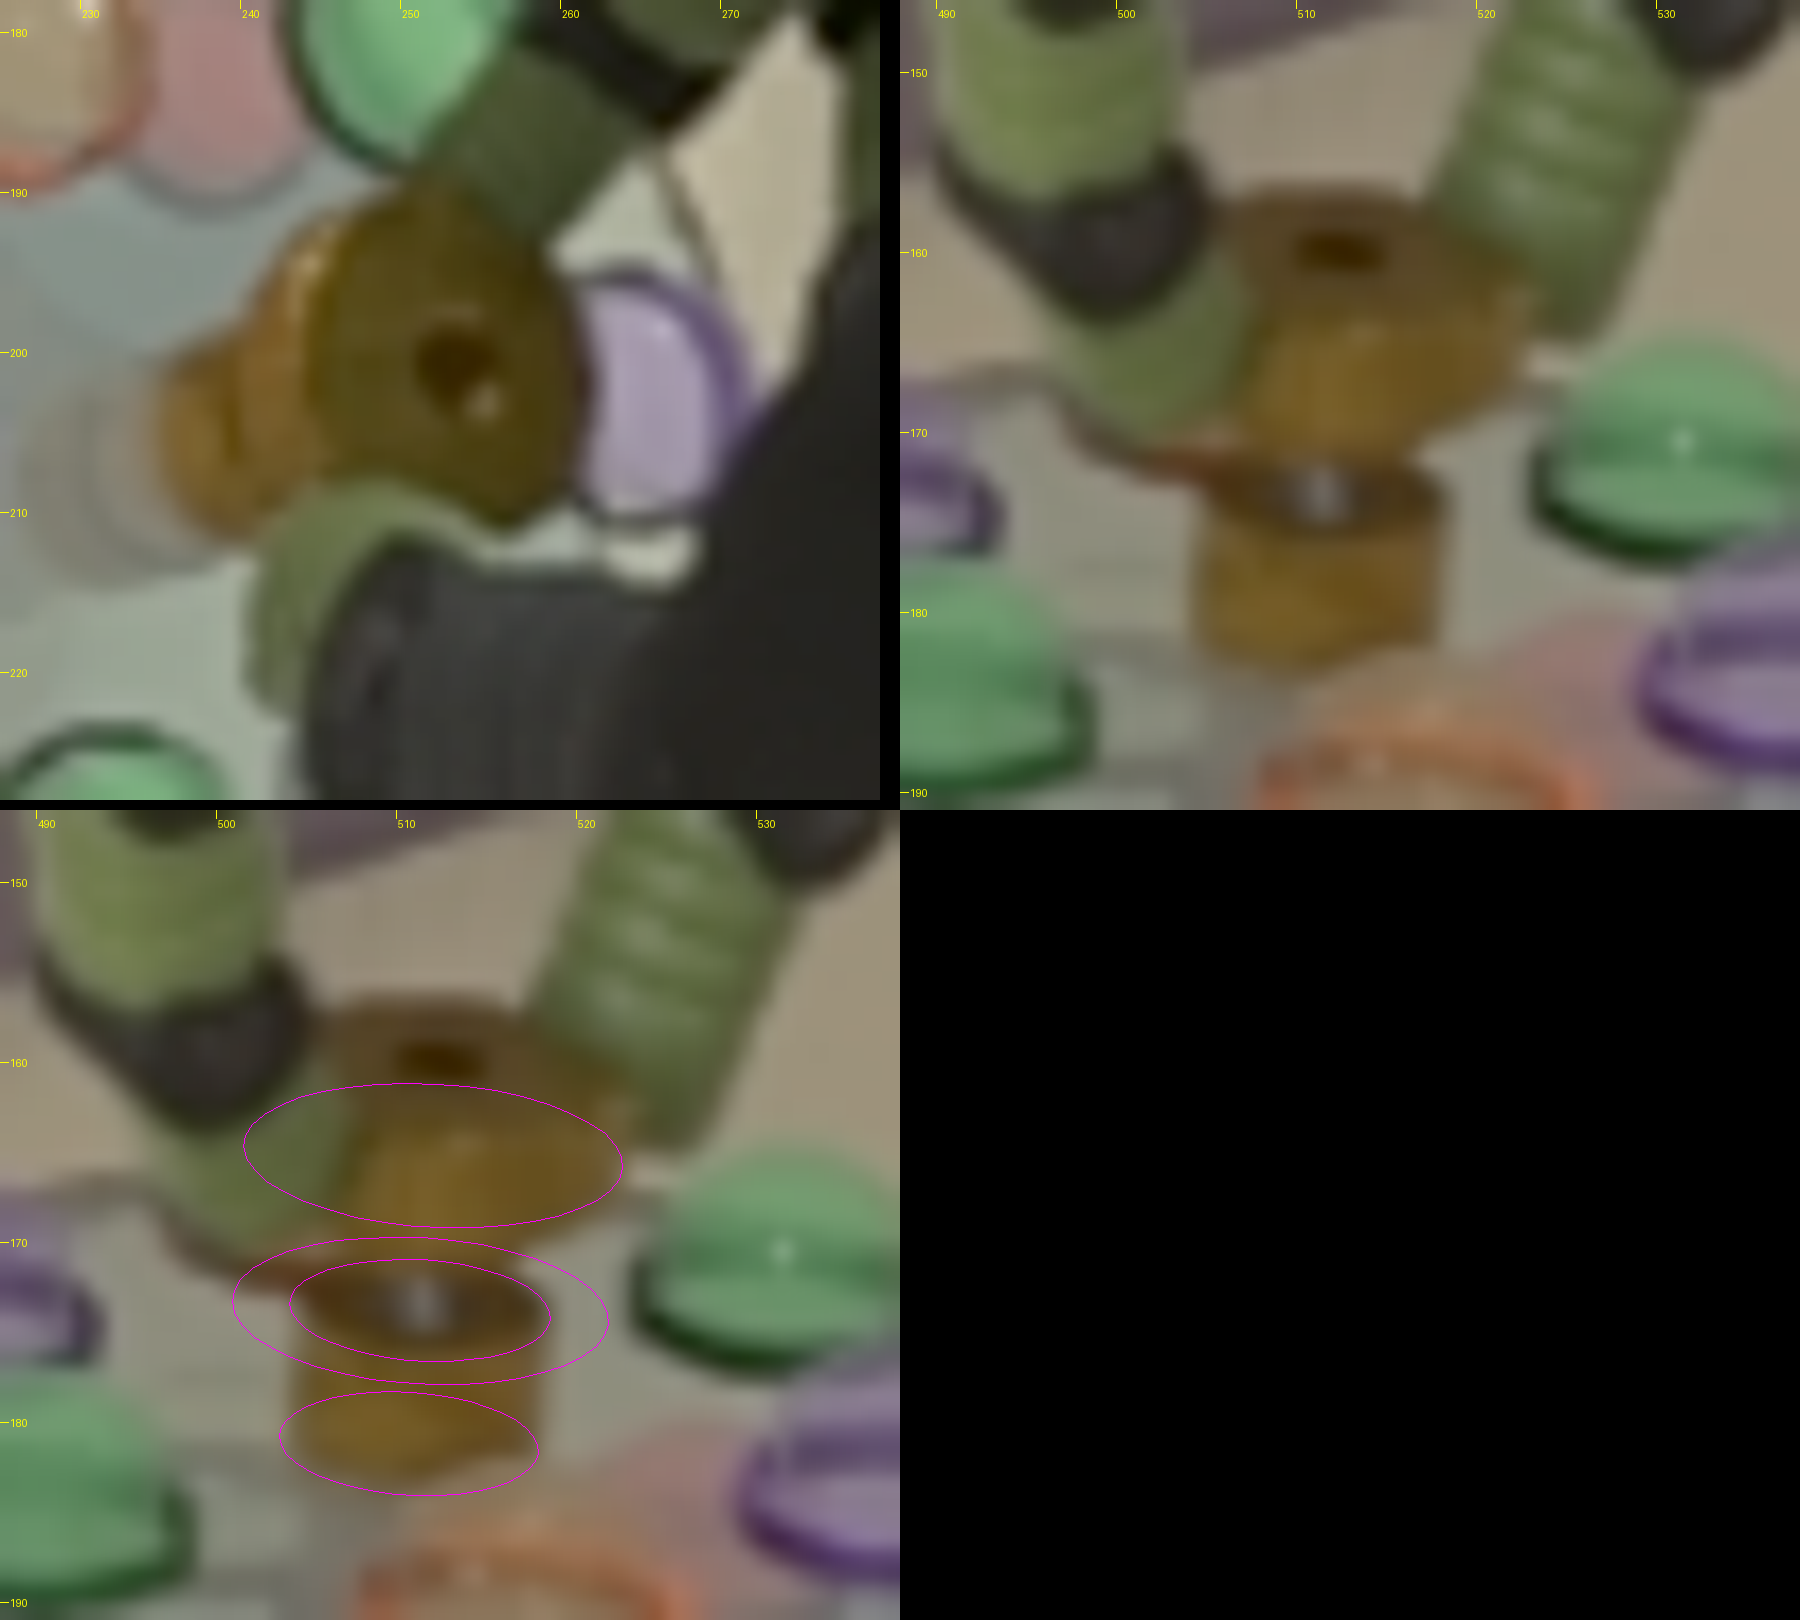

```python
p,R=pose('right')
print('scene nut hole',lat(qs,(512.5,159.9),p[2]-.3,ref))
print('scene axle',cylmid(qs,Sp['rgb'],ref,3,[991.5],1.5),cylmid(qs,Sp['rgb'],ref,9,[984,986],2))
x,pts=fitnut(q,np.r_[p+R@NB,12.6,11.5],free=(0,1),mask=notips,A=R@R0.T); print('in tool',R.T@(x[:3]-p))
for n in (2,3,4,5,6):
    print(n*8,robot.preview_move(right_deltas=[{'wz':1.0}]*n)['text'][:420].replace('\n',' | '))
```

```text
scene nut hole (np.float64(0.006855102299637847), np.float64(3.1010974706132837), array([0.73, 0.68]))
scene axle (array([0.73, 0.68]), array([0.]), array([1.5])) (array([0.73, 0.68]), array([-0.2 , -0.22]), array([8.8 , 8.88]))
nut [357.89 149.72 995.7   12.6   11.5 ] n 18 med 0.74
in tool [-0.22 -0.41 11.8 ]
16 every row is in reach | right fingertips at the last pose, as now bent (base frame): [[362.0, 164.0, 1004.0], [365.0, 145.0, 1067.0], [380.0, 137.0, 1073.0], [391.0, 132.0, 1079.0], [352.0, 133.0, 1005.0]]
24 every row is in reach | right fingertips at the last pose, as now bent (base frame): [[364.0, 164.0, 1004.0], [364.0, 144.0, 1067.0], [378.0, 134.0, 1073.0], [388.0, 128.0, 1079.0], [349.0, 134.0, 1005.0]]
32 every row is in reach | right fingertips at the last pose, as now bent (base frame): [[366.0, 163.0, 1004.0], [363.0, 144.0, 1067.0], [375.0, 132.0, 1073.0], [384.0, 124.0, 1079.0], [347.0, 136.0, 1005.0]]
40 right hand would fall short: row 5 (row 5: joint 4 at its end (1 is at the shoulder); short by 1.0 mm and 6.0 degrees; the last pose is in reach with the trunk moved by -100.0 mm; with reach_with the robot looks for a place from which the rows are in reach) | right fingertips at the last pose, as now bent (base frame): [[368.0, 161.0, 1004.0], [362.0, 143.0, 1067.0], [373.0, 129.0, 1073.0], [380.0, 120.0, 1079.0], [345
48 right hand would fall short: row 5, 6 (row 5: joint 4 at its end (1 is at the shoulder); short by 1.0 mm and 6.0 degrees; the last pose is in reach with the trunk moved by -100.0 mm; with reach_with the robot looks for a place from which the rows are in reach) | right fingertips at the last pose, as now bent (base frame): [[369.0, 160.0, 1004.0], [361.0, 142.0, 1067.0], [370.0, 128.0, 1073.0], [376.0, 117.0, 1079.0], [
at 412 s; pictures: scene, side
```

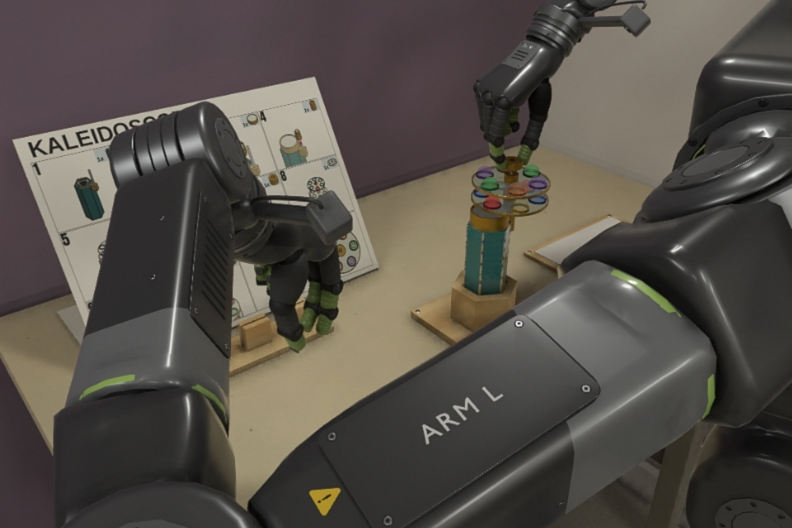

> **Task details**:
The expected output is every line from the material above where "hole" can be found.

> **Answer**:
print('scene nut hole',lat(qs,(512.5,159.9),p[2]-.3,ref))
scene nut hole (np.float64(0.006855102299637847), np.float64(3.1010974706132837), array([0.73, 0.68]))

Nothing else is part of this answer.